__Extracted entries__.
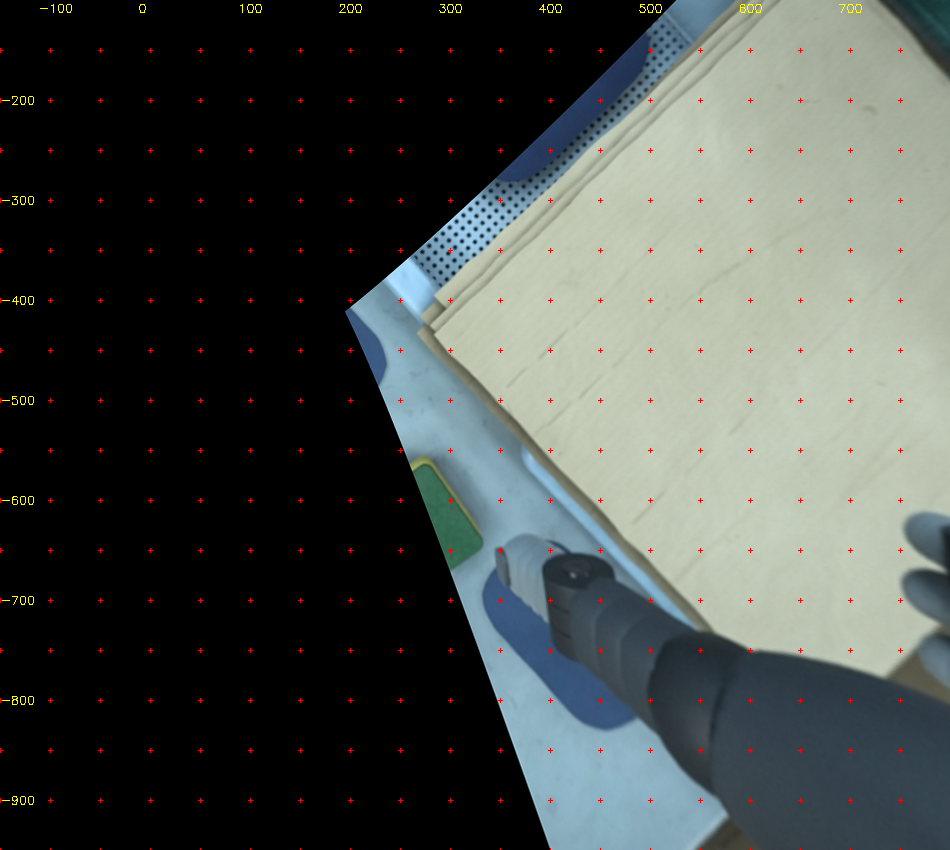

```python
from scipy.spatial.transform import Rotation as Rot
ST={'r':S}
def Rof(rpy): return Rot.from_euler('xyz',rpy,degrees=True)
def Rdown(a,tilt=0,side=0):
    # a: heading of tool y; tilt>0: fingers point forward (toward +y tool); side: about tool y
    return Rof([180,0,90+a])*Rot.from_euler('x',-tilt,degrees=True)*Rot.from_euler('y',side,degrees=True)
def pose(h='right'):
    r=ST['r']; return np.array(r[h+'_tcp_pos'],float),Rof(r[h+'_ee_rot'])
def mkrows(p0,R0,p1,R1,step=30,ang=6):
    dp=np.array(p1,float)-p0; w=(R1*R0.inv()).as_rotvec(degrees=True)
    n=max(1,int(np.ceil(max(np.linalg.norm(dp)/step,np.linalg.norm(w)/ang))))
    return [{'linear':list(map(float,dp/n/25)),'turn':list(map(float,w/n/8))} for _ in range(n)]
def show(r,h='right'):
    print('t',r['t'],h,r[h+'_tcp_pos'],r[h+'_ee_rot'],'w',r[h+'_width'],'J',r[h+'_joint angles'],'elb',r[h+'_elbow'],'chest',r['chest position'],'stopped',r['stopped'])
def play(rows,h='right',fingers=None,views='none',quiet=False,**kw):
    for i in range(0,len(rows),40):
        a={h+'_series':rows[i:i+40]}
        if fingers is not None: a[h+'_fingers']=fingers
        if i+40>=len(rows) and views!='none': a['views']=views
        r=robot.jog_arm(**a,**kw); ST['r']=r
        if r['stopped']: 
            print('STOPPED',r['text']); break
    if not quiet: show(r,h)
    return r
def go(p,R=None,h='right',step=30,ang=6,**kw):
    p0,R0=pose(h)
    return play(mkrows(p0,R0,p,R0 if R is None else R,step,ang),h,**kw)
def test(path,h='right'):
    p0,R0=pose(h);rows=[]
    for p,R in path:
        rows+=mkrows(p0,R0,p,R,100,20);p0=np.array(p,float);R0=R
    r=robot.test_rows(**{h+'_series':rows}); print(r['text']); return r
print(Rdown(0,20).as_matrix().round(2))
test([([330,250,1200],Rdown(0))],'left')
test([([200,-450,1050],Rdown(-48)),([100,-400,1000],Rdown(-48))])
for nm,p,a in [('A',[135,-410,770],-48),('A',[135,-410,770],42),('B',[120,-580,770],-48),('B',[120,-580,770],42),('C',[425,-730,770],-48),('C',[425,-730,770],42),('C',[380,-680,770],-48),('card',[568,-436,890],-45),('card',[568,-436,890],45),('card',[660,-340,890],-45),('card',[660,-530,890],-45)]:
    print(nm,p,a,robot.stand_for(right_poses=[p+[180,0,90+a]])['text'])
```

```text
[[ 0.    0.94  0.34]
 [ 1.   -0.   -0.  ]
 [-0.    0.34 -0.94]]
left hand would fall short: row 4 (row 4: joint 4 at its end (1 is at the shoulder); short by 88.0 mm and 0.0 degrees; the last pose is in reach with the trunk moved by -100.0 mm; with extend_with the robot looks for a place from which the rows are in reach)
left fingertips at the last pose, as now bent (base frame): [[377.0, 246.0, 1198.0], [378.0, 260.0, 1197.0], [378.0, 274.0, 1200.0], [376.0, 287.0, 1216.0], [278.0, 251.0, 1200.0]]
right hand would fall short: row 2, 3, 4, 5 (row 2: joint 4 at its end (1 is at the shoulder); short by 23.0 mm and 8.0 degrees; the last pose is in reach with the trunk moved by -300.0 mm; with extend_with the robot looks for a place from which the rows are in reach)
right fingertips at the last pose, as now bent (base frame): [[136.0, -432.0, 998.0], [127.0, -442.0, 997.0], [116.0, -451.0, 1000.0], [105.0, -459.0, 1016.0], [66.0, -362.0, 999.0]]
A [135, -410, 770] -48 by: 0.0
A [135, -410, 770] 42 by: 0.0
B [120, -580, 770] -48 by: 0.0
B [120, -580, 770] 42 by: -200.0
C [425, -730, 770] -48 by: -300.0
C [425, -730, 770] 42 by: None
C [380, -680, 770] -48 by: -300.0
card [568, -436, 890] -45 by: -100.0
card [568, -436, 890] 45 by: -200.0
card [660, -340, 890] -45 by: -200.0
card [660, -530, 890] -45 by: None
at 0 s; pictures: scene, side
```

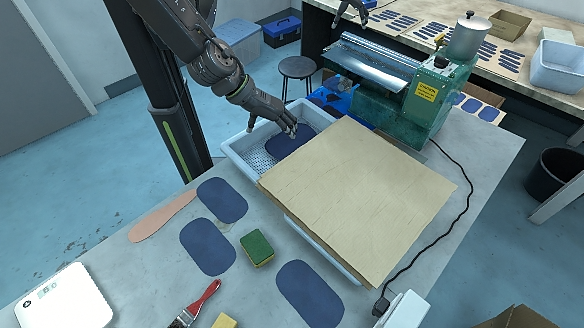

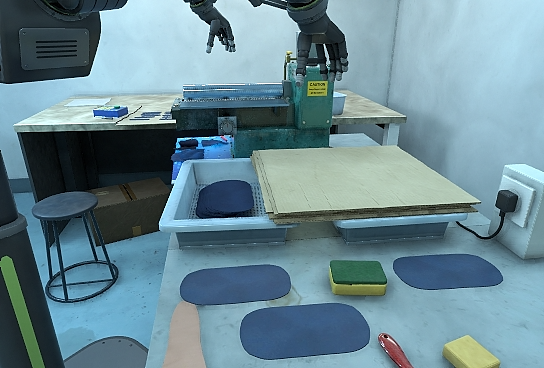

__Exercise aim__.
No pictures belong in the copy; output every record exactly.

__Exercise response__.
```python
from scipy.spatial.transform import Rotation as Rot
ST={'r':S}
def Rof(rpy): return Rot.from_euler('xyz',rpy,degrees=True)
def Rdown(a,tilt=0,side=0):
    # a: heading of tool y; tilt>0: fingers point forward (toward +y tool); side: about tool y
    return Rof([180,0,90+a])*Rot.from_euler('x',-tilt,degrees=True)*Rot.from_euler('y',side,degrees=True)
def pose(h='right'):
    r=ST['r']; return np.array(r[h+'_tcp_pos'],float),Rof(r[h+'_ee_rot'])
def mkrows(p0,R0,p1,R1,step=30,ang=6):
    dp=np.array(p1,float)-p0; w=(R1*R0.inv()).as_rotvec(degrees=True)
    n=max(1,int(np.ceil(max(np.linalg.norm(dp)/step,np.linalg.norm(w)/ang))))
    return [{'linear':list(map(float,dp/n/25)),'turn':list(map(float,w/n/8))} for _ in range(n)]
def show(r,h='right'):
    print('t',r['t'],h,r[h+'_tcp_pos'],r[h+'_ee_rot'],'w',r[h+'_width'],'J',r[h+'_joint angles'],'elb',r[h+'_elbow'],'chest',r['chest position'],'stopped',r['stopped'])
def play(rows,h='right',fingers=None,views='none',quiet=False,**kw):
    for i in range(0,len(rows),40):
        a={h+'_series':rows[i:i+40]}
        if fingers is not None: a[h+'_fingers']=fingers
        if i+40>=len(rows) and views!='none': a['views']=views
        r=robot.jog_arm(**a,**kw); ST['r']=r
        if r['stopped']: 
            print('STOPPED',r['text']); break
    if not quiet: show(r,h)
    return r
def go(p,R=None,h='right',step=30,ang=6,**kw):
    p0,R0=pose(h)
    return play(mkrows(p0,R0,p,R0 if R is None else R,step,ang),h,**kw)
def test(path,h='right'):
    p0,R0=pose(h);rows=[]
    for p,R in path:
        rows+=mkrows(p0,R0,p,R,100,20);p0=np.array(p,float);R0=R
    r=robot.test_rows(**{h+'_series':rows}); print(r['text']); return r
print(Rdown(0,20).as_matrix().round(2))
test([([330,250,1200],Rdown(0))],'left')
test([([200,-450,1050],Rdown(-48)),([100,-400,1000],Rdown(-48))])
for nm,p,a in [('A',[135,-410,770],-48),('A',[135,-410,770],42),('B',[120,-580,770],-48),('B',[120,-580,770],42),('C',[425,-730,770],-48),('C',[425,-730,770],42),('C',[380,-680,770],-48),('card',[568,-436,890],-45),('card',[568,-436,890],45),('card',[660,-340,890],-45),('card',[660,-530,890],-45)]:
    print(nm,p,a,robot.stand_for(right_poses=[p+[180,0,90+a]])['text'])
```

```text
[[ 0.    0.94  0.34]
 [ 1.   -0.   -0.  ]
 [-0.    0.34 -0.94]]
left hand would fall short: row 4 (row 4: joint 4 at its end (1 is at the shoulder); short by 88.0 mm and 0.0 degrees; the last pose is in reach with the trunk moved by -100.0 mm; with extend_with the robot looks for a place from which the rows are in reach)
left fingertips at the last pose, as now bent (base frame): [[377.0, 246.0, 1198.0], [378.0, 260.0, 1197.0], [378.0, 274.0, 1200.0], [376.0, 287.0, 1216.0], [278.0, 251.0, 1200.0]]
right hand would fall short: row 2, 3, 4, 5 (row 2: joint 4 at its end (1 is at the shoulder); short by 23.0 mm and 8.0 degrees; the last pose is in reach with the trunk moved by -300.0 mm; with extend_with the robot looks for a place from which the rows are in reach)
right fingertips at the last pose, as now bent (base frame): [[136.0, -432.0, 998.0], [127.0, -442.0, 997.0], [116.0, -451.0, 1000.0], [105.0, -459.0, 1016.0], [66.0, -362.0, 999.0]]
A [135, -410, 770] -48 by: 0.0
A [135, -410, 770] 42 by: 0.0
B [120, -580, 770] -48 by: 0.0
B [120, -580, 770] 42 by: -200.0
C [425, -730, 770] -48 by: -300.0
C [425, -730, 770] 42 by: None
C [380, -680, 770] -48 by: -300.0
card [568, -436, 890] -45 by: -100.0
card [568, -436, 890] 45 by: -200.0
card [660, -340, 890] -45 by: -200.0
card [660, -530, 890] -45 by: None
at 0 s; pictures: scene, side
```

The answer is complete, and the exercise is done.